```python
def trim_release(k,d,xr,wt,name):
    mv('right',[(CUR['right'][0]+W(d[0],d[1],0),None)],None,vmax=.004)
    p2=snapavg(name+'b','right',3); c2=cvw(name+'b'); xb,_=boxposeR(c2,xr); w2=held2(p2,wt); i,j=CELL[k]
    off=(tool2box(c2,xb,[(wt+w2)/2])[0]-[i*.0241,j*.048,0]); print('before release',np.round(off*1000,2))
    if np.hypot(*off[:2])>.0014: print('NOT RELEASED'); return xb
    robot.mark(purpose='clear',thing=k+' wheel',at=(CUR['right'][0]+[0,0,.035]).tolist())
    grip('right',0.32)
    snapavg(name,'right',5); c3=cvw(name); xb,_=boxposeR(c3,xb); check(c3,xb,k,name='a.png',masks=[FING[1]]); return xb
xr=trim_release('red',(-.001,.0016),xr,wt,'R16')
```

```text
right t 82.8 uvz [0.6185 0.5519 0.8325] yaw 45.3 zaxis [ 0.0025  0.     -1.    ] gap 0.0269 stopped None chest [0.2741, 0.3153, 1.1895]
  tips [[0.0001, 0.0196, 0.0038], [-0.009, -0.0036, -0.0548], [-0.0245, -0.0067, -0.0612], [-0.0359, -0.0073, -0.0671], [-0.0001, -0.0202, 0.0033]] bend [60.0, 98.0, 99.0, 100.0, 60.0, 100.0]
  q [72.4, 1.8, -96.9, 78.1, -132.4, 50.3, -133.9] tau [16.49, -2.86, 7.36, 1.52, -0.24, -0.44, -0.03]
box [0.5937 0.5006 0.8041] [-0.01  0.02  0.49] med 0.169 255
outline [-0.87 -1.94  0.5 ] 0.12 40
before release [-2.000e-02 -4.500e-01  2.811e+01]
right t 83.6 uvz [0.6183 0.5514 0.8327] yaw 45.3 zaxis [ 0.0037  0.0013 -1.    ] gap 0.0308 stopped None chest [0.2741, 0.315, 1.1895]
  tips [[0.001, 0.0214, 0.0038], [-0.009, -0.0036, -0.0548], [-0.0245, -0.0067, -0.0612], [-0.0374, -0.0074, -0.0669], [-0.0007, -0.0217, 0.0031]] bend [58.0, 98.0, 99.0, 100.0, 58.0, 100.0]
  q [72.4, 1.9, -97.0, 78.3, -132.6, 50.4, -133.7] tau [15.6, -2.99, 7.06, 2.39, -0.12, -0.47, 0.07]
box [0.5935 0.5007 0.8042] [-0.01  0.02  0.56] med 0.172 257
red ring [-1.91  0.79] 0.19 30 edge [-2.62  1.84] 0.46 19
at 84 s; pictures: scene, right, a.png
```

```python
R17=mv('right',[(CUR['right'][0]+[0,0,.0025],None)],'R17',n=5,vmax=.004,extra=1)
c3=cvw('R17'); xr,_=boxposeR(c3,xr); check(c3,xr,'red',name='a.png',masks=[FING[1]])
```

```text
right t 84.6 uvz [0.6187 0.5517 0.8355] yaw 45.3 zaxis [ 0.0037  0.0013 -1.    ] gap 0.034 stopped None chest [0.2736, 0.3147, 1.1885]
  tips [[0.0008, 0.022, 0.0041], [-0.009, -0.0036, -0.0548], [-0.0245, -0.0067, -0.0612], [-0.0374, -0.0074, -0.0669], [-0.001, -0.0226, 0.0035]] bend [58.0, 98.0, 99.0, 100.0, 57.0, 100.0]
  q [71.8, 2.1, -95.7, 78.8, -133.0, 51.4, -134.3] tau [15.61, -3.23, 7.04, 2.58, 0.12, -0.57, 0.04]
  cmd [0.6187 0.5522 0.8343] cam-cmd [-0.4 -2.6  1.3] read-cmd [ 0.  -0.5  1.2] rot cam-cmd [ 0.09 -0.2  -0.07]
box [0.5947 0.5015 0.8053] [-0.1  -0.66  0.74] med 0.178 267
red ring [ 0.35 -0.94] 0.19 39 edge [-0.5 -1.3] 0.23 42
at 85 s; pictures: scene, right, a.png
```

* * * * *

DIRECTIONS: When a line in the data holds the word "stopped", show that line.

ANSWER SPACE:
right t 82.8 uvz [0.6185 0.5519 0.8325] yaw 45.3 zaxis [ 0.0025  0.     -1.    ] gap 0.0269 stopped None chest [0.2741, 0.3153, 1.1895]
right t 83.6 uvz [0.6183 0.5514 0.8327] yaw 45.3 zaxis [ 0.0037  0.0013 -1.    ] gap 0.0308 stopped None chest [0.2741, 0.315, 1.1895]
right t 84.6 uvz [0.6187 0.5517 0.8355] yaw 45.3 zaxis [ 0.0037  0.0013 -1.    ] gap 0.034 stopped None chest [0.2736, 0.3147, 1.1885]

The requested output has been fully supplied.